The figures used in this analysis is based on my own fund value computation (please refer to Table 3 in the illustration page).
Results and Findings:
Very similar to the expense approach, the advantage of the BTID strategy is at the early years of its implementation. Since both BTID started with a higher allocation for investment at the first four years of the program, it created a great headstart for the said strategy.
It didn’t last long though since the fund value of VUL is slowly catching up.
At the end, the fund value VUL at age 60 is P11,080,511.59 while the fund value of BTID is P11,023,269.98. Putting it this way, the 57k gap seemed so little, but still in favour of VUL.
Put variability into play though, since the advantage of BTID is just in the early 4 years of the program, the gap could widen significantly over the course of the remain 30 years of this 34-year retirement program on the favour of VUL.
Income Approach (investment is made in 10 years only)
For this second version of the income approach, I decided to base the comparison on the Sun Life VUL proposal that I have attached in the illustrations page. For the BTID strategy, for the P54,260 budget a year in 10 years, a portion of that is used to pay for the term insurance, the remainder was invested in mutual funds (with effective Return on Investment of 10% similar to VUL’s investment fund).
From year 11 to year 34 (until I reach age 60), I will be withdrawing funds from my investments so I can pay the premium payments in my term insurance for the BTID strategy, same mechanics VUL used, only that I will do it on my own.
Results and Findings:
Based on Sun Life VUL proposal, the fund value of my investment at age 60 amounts to P6,007,563.00. For BTID, the fund value at the same age is P5,741,218.53. That’s a difference of P266,344.47, still in favour of VUL.

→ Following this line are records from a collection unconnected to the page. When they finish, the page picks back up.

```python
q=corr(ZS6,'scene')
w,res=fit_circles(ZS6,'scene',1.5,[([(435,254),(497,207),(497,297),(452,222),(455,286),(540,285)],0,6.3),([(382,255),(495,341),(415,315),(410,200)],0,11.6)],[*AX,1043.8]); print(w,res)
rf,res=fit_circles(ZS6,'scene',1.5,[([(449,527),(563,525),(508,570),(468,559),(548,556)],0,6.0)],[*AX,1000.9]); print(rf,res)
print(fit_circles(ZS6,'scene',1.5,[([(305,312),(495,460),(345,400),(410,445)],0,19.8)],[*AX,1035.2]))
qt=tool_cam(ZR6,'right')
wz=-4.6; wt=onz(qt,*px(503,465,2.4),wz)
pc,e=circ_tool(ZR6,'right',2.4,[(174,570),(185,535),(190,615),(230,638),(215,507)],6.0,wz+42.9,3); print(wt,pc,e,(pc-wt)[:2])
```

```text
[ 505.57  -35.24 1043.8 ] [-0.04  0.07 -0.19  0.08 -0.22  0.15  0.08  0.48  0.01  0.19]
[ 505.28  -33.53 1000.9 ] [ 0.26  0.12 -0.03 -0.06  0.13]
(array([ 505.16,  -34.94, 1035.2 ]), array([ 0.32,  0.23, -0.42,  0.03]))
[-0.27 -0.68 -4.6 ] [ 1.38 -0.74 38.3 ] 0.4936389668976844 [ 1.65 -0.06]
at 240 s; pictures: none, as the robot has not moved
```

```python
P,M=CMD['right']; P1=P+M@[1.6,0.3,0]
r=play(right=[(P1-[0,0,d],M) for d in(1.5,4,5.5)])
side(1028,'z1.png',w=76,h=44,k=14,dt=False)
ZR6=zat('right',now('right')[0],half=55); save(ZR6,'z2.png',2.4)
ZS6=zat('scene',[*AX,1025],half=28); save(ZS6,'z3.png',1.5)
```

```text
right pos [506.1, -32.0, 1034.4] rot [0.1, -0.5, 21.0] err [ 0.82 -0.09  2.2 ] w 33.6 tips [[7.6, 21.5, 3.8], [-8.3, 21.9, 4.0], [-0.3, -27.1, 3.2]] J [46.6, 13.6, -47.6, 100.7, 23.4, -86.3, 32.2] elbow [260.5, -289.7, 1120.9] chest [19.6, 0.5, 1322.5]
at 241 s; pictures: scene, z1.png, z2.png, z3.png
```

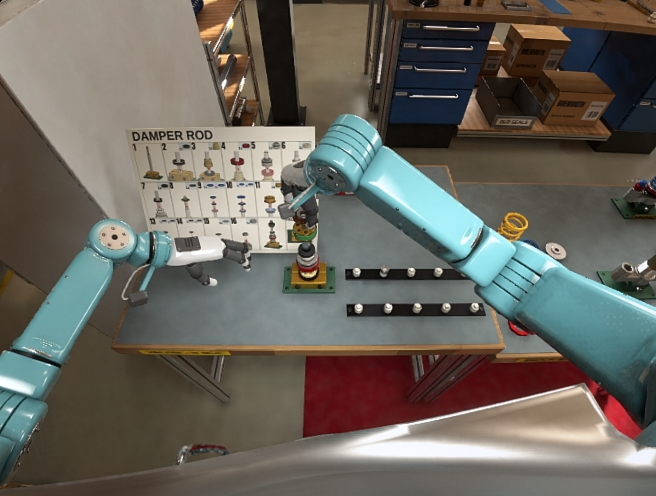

BTID is more flexible than VUL, as they say
Referring to flexibility may mean many things. If it pertains to the flexibility to withdraw the money from the program, using VUL over implementing BTID has no difference. At any time, you can withdraw money from your current fund values on both programs.
If the said flexibility pertains to the ability to select freely on what investment instrument you wish to invest the rest of your money (the difference between your budget and the purchased term insurance), BTID wins hands down – well, an expensive freedom costing P234,991.49 worth of a more expensive insurance cost.
Summary and Recommendations
Whether what approach of analysis was used, expense or income approach, it was clear that VUL has all of the advantage over implementing BTID strategy, assuming all other conditions are the same.
However, I’m not saying that VULs will always outpace BTID strategy in every scenario. What defines the success of a VUL program is how far are you from the goal you are working on. Again, this emphasize the need for goal setting in making crucial investment decisions. There are instances that BTID will prove to be more successful over VUL.
All of these things require much thought and understanding. You’ve worked hard to earn that money. It’s just right to spend enough time to understand where you’ll be putting it so that it can successfully work for you.
After all, investing will always be a personal preference.